The meticulously crafted statement suggested that his hands were tied. As much as he wanted to keep the program in place, he had little choice but to send the issue back to Congress with hope that it would pass legislation to protect the undocumented immigrants here under the 2012 program. This, of course, was a farce. Trump had every right to leave the program in place while encouraging Congress to make it permanent. Instead, he turned the lives of nearly 700,000 people into a political bargaining chip attached to a ticking time bomb.
“We want to see something happen with DACA,” Trump said in January. “It’s been spoken of for years, and children are now adults in many cases.” But did he actually want to have a DACA bill on his desk to sign? A number of Democrats (including California Sen. Dianne Feinstein) called on Republican leaders in Congress to vote on a clean bill to completely resolve the issue. In fact, at the same time Trump announced the plan to wind down DACA, the DREAM Act of 2017 had been languishing in the Senate for more than a month. He chose not to put pressure on Republican members of Congress (the bill did have Sens. Jeff Flake (R-AZ), Lisa Murkowski (R-AK), and Cory Gardner (R-CO) as co-sponsors) to pass the existing bill. Instead, he railed against inaction, making repeated claims that Democrats were the ones choosing not to protect DACA recipients, tweeting that Democrats were “nowhere to be found” on the issue, didn’t care, and were ultimately responsible for the fact that “DACA is dead” (DACA is actually still active as it faces challenges in courts).
Not only were Democrats willing to act, but many crossed the aisle to provide a bipartisan solution which included an offer to fund his border wall. In response, Trump threatened to veto the bill were it to pass Congress. He went on to repeat this exact same strategy to defend his administration’s family separation policy, falsely blaming it on a “horrible law” that simply did not and does not exist.
Just as some conservatives in the media can justify their support of Trump’s cruelest policies by blaming just about anything apart from their own decision-making (did you know that Saturday Night Live can lead the most disillusioned former Republican back into the party’s warm embrace?), Trump justifies his own policies by blaming his political opponents. Everyone is happy to take credit for making the right call when something is good -- there’s no shortage of positive coverage among conservatives when it comes to the “Trump economy” -- but blame gets spread far and fast when something has a negative outcome.
One of the latest examples of this trend involves Trump’s own op-ed in USA Today. While there are a number of outright lies in the piece, there’s one that’s especially galling.
“As a candidate, I promised that we would protect coverage for patients with pre-existing conditions and create new health care insurance options that would lower premiums,” reads the editorial. “I have kept that promise, and we are now seeing health insurance premiums coming down.”
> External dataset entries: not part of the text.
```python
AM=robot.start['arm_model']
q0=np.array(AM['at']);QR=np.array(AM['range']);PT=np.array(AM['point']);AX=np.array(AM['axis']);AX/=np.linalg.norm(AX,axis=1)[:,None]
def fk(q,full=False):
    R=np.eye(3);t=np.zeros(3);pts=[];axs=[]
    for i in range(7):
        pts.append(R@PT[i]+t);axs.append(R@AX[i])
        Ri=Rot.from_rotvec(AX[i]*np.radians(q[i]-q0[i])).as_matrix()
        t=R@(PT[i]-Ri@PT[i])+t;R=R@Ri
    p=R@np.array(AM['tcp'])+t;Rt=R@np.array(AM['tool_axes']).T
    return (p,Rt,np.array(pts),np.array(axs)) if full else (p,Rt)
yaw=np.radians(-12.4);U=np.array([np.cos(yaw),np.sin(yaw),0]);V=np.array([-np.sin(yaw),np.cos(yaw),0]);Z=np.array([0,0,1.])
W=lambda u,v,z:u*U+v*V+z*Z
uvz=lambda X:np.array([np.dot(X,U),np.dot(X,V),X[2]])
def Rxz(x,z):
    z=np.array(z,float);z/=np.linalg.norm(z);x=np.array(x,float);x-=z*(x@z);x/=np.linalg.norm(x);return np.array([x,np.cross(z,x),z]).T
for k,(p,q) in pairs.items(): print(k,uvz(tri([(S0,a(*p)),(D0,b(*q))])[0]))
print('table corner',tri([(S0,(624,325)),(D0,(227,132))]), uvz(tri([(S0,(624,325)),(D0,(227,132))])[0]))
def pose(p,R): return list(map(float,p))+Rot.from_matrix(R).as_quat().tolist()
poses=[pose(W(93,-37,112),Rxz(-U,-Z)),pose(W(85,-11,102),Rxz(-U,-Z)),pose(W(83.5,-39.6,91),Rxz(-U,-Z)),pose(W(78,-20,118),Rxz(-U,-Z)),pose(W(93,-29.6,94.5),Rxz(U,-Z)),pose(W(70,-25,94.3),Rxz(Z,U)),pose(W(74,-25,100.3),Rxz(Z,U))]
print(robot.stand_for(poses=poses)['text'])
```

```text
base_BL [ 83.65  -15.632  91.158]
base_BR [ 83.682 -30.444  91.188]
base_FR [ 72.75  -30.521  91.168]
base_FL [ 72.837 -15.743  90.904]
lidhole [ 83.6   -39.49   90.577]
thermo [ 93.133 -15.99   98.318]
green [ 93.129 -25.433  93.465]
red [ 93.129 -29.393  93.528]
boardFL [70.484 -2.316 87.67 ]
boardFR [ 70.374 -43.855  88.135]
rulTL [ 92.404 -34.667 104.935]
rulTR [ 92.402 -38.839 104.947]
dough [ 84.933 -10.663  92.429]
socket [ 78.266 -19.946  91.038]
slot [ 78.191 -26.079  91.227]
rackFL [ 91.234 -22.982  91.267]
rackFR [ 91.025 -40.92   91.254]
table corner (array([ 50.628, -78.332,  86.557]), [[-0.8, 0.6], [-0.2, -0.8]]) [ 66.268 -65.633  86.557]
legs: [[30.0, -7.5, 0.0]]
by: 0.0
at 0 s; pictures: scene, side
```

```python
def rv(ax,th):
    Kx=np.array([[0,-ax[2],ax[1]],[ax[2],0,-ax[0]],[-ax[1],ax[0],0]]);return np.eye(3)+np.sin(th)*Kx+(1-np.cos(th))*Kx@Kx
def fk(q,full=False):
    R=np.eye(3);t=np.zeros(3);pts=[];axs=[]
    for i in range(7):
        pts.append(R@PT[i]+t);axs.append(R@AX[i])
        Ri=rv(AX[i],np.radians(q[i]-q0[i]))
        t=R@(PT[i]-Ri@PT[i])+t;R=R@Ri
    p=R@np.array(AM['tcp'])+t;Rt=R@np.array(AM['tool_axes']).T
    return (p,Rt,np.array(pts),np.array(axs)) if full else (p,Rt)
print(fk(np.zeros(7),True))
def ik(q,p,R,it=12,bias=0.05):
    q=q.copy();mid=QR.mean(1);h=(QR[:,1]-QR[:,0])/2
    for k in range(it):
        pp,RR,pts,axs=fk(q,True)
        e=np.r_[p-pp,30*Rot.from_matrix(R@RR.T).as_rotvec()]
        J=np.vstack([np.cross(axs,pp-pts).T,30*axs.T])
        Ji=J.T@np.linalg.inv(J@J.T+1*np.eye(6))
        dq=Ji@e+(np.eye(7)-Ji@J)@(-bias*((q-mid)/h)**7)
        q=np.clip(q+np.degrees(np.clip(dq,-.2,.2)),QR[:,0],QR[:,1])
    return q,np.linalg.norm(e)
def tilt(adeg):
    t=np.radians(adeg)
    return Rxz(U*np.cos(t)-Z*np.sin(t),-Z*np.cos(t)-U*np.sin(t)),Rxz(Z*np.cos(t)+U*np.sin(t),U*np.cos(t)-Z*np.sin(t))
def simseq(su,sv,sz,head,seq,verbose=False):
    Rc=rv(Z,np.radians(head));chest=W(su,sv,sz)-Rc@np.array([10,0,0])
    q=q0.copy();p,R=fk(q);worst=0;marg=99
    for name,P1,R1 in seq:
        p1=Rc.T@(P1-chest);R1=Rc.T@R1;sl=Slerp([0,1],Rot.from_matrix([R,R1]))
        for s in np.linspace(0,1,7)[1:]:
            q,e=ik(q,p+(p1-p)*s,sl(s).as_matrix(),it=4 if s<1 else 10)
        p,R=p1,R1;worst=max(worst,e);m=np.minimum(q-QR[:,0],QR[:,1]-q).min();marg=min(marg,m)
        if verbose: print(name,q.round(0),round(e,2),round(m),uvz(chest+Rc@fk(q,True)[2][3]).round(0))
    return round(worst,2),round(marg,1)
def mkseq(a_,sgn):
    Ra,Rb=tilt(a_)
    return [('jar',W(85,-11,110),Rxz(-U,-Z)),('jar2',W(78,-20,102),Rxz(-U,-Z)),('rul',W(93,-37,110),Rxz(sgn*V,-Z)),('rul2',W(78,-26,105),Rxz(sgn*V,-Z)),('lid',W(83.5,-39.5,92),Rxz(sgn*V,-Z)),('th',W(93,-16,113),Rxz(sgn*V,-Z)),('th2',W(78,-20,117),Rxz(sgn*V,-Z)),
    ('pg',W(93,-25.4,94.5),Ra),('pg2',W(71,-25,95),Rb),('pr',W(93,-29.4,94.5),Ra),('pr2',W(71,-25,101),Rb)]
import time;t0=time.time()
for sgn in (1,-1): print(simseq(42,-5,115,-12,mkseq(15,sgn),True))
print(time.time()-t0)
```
Trump has not kept his promise to people with pre-existing conditions, of course, instead painting Democrats as the party that wants to take away people’s access to health care. In fact, the administration is actively trying to gut protections for people with pre-existing conditions in court. On Wednesday, the Republican Senate voted down a measure to prevent a new rule put forward by the administration that would allow insurance companies to offer plans that exclude these crucial and popular protections.
If and when those defenses erode, there’s little doubt that he will look to Democrats as he did during the DACA debate and shrug as if to say, “I really wanted to help. Really, I did. But look what you made me do.” His defenders are sure to join in. It’s the job of a responsible media to hold him to account.